Attenant aux cimetières musulmans, le jardin public avait été placé là comme pour assurer aux âmes un paradis de proximité et communiquer aux vivants un avant-goût du paradis des lointains. Quand je suis revenu, au bout de trente-cinq ans, les cimetières avaient disparu, de même que mon coin de paradis. Je me suis intéressé au sort des dépouilles et Abdelkader Mana, la gorge nouée par un sanglot, s'est désolé de ne pouvoir visiter sa grand-mère du regard, à travers la brèche dans le mur d’enceinte du cimetière, comme il le faisait enfant en se rendant à l'école. Il remarqua, rêveur et accablé : « La plupart des autorités en charge de la ville viennent d'ailleurs, ils ne connaissent ni son patrimoine ni son histoire. Ils attendent stoïquement leur nomination dans une ville impériale. Ce sont désormais les chaînes hôtelières qui déterminent l'allure d'Essaouira. » Une main locale n’aurait jamais commis le sacrilège des sacrilèges consistant à détruire ce coin de paradis dont j'ai longuement cherché la douce intimité végétale de par le monde, ne la trouvant ni aux Tuileries de Marcel Proust ni au Tiertegarten de Walter Benjamin ni même au jardin Majorelle de Marrakech, trop muséologique et couturée à mon goût. Partout, je continue aujourd’hui encore à chercher le rare arrangement des araucarias, des bananiers, des aloès, des palmiers ; partout, j'attends le bulbul, la mésange, le rouge-gorge… la tourterelle. En vain.
 
Messieurs,
 
De ce cœur du paradis, c'est toute une ville qui a été chassée.
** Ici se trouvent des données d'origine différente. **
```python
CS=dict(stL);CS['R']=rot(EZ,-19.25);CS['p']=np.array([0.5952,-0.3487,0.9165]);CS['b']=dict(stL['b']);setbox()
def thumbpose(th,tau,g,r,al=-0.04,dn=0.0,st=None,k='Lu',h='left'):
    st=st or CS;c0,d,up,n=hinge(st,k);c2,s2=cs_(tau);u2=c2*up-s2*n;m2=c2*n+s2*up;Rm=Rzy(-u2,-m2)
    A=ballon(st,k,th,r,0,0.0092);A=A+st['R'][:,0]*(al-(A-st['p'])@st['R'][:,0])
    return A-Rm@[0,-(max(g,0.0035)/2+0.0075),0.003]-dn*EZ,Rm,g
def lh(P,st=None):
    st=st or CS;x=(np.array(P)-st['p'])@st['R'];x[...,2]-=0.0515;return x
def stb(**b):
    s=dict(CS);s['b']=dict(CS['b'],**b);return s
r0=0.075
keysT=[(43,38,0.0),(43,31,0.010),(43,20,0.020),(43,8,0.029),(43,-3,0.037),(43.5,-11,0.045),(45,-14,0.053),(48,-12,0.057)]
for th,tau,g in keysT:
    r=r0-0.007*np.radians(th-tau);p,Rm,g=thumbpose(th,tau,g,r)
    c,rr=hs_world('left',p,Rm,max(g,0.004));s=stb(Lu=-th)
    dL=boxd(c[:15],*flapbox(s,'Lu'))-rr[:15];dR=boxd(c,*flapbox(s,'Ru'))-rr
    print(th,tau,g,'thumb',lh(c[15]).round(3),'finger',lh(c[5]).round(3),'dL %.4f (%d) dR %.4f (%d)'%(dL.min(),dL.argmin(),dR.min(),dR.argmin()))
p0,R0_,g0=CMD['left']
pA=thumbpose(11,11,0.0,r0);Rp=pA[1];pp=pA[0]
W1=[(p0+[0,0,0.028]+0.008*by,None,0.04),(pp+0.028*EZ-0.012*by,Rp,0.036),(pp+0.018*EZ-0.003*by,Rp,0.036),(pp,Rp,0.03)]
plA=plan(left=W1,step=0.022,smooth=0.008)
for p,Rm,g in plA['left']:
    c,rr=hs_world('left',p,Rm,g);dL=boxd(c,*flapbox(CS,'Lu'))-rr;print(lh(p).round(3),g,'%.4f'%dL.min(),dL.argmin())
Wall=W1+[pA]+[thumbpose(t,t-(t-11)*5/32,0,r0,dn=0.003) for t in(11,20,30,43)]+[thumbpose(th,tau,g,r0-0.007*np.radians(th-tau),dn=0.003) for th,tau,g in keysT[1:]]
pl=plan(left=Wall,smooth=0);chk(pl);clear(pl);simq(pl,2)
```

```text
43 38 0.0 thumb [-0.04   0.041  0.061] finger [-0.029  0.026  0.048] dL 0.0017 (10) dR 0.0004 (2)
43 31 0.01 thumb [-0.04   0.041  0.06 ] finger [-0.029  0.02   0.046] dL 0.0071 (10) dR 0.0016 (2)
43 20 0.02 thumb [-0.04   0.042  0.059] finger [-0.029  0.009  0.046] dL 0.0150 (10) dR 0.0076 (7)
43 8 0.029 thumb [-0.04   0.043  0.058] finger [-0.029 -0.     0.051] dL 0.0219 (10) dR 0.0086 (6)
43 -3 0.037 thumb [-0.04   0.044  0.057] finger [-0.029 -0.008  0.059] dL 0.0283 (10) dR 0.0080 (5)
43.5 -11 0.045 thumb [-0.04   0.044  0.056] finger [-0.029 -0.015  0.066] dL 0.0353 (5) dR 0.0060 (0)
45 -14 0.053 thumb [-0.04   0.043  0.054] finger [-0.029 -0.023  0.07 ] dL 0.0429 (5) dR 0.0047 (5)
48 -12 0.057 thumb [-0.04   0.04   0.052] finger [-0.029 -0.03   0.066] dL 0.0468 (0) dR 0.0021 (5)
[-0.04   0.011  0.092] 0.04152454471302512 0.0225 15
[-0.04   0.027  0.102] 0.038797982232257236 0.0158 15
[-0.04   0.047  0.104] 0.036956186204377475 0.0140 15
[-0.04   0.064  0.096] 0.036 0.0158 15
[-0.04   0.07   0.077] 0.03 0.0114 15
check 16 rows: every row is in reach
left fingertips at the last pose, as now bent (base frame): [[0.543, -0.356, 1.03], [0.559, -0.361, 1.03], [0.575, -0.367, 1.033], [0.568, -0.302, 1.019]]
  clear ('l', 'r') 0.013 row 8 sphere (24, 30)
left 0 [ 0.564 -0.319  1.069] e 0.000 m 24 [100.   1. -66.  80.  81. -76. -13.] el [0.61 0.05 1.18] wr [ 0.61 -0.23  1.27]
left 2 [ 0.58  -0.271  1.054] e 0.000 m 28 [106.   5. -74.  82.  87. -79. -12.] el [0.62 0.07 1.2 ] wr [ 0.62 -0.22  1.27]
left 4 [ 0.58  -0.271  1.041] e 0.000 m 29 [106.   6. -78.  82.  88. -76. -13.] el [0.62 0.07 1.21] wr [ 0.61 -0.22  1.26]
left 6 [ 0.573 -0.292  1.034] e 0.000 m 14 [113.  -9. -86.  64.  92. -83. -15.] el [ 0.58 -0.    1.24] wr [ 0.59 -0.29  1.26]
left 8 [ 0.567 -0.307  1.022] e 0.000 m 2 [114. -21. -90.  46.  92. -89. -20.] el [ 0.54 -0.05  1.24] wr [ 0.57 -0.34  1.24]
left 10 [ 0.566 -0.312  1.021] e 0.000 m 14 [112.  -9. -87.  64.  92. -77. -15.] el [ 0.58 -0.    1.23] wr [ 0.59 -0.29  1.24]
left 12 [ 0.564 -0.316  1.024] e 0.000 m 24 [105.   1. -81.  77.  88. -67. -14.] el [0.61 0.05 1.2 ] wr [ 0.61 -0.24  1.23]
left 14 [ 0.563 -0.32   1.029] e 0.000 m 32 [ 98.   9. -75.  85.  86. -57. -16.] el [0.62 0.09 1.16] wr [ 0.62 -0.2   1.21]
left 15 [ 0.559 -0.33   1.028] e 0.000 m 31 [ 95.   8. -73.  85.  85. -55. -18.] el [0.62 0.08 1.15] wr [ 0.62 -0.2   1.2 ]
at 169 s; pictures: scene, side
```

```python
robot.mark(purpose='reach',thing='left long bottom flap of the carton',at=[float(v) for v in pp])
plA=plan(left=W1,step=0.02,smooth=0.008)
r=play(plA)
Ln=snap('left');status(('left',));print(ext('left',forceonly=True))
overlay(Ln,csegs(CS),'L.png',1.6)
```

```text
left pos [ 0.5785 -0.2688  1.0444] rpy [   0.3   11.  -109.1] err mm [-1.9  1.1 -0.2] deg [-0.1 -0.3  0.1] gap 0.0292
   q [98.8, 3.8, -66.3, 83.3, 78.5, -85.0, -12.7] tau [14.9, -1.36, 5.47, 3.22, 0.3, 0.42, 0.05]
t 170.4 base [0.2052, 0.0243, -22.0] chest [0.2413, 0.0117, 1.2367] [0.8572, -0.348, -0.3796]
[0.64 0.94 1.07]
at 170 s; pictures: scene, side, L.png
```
Il git désormais sous la municipalité, dans cette photo et dans les souvenirs d'une génération qui a mérité de se risquer au paradis de son vivant et d'en sortir indemne. Je ne sais, je l’avoue, si vous aurez l’audace de le restaurer, vous ou ceux qui vous succéderont. En ce cas et maintenant que l’on me dit le cimetière marin bouclé pour l’éternité, je demanderais à ce qu’on m’enterre sous les bureaux de la mairie pour reposer directement au paradis sans passer par l'enfer qui, dans mon cas, est censé sanctionner une vie de nostalgies, de doléances, de ratures et de corrections.